真夜中の訪問者
【第三章】真夜中の訪問者
この時代にはもちろん電灯などはなく、あるとしても油を灯すだけの街灯ランプだけだったので夜になると暗闇がトゥナーを覆うのでした。星空も雲で隠れてしまえば暗闇の時代です。しかし、今日にいたっては満月で月明かりもよく、晴れた天気だったので、ニコラスも仕事をいつもよりも遅く続けていました。北国の日没は冬でも19時、ニコラスが仕事を終えて、そろそろ帰ろうと馬車を用意し、乗り込むと真っ白な服を着た女性が宿舎の前でたぶん宿がみつからないのだろう。探し彷徨っているようだったのです。その女性は東洋人のようで、黒くて長い綺麗な髪をしていました。あまり東洋人がいなこの国でこれだけ綺麗な女性はとても目立ちます。宿を探しているこの女性を学校の帰りにニコラスが馬車から声をかけた。
「お嬢さん。宿をお探しでしょうか?」
「はい。ですが、なかなか宿が見つからないのです。」
彼女を馬車の上から間近で見た瞬間ニコラスの胸の鼓動は波打った。だが、困っているであろう女性に対して紳士的に話しかけた。

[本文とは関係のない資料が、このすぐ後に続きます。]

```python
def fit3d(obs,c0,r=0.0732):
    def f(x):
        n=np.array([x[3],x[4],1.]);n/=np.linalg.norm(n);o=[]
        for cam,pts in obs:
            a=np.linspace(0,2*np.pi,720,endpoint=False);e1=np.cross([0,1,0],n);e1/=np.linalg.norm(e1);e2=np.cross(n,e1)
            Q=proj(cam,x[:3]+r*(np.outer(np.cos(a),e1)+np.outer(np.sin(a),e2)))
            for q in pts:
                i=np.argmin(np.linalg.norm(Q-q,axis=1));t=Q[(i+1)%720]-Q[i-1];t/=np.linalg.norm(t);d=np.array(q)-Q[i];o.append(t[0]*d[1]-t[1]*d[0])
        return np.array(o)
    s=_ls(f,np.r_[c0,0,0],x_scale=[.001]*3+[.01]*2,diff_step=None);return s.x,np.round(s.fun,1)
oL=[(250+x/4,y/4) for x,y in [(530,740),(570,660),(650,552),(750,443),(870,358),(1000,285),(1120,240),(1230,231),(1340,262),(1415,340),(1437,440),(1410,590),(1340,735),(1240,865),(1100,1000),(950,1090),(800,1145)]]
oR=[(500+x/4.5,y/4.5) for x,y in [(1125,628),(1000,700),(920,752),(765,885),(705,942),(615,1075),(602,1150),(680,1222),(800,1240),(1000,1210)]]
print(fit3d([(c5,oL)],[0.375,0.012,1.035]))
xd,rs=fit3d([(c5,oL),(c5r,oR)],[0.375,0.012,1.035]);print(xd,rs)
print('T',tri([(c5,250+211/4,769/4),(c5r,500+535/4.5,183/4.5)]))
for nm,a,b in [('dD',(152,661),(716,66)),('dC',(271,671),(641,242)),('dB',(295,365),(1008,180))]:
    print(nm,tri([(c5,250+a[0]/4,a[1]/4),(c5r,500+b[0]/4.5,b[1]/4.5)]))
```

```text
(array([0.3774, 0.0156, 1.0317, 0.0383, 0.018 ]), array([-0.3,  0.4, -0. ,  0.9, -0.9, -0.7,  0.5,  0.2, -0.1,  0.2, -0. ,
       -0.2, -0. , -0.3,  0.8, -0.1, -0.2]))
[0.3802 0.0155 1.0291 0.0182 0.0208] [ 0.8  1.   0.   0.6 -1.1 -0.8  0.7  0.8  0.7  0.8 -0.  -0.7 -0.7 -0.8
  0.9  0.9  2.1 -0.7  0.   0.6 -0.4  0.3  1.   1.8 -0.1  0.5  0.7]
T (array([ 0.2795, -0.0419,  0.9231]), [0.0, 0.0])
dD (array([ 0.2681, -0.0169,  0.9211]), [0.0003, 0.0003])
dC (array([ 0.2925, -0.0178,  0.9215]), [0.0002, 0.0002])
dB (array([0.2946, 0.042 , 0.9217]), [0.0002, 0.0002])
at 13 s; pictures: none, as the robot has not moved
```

「わたくしは、このトゥナーの町で、子どもたちに勉強を教える教師をしているのですが、もしよければ、わたしの屋敷へ今日は来ませんか?さほどのおもてなしは出来ないですが、部屋をお貸することはできますよ」
その優しい雰囲気に彼女も安心したのか、ニコラスの馬車に優しい声でお礼を言いながら乗り込み、邸宅へと向かったのです。
真夜中にチリーンと玄関の鈴が鳴ったのをラースが耳にして弟が来たと思い扉のをあけるとニコラスの隣に、見た事も無いような綺麗な女性を見て一瞬ラースの時間が止まりました。彼女の西洋人には無い温かさを感じるような容姿にニコラス同様心が動かされ言葉を一瞬失ったのです。
「兄さん、町で宿を探してた子だよ。困っていたようだから、今晩泊めてあげるからね。」
ニコラスの言葉に我をとり戻しラースは心とは裏腹な言葉で返した。
「ふん。どこの誰かも分らない人間をお前泊める気なのか?ちゃんと注意しろよ」
そんなラースの言葉を聞いて、あわてながら彼女が言った。
「申し訳ありません。わたしの名前はスネグー・ラチカといいます。一晩だけでも泊めていただけませんか?」
彼女の声は心地よくその名前ラチカという響きは耳に残った。この寒い町に住み、両親を亡くした二人の兄弟の心を不思議と温かさで包んでくれるような錯覚さえするようだったのです・・・
ニコラスはラチカを玄関の中へ案内した後、ブレーキをかけていた馬車を解いて、納車にトナカイたちを連れて行った。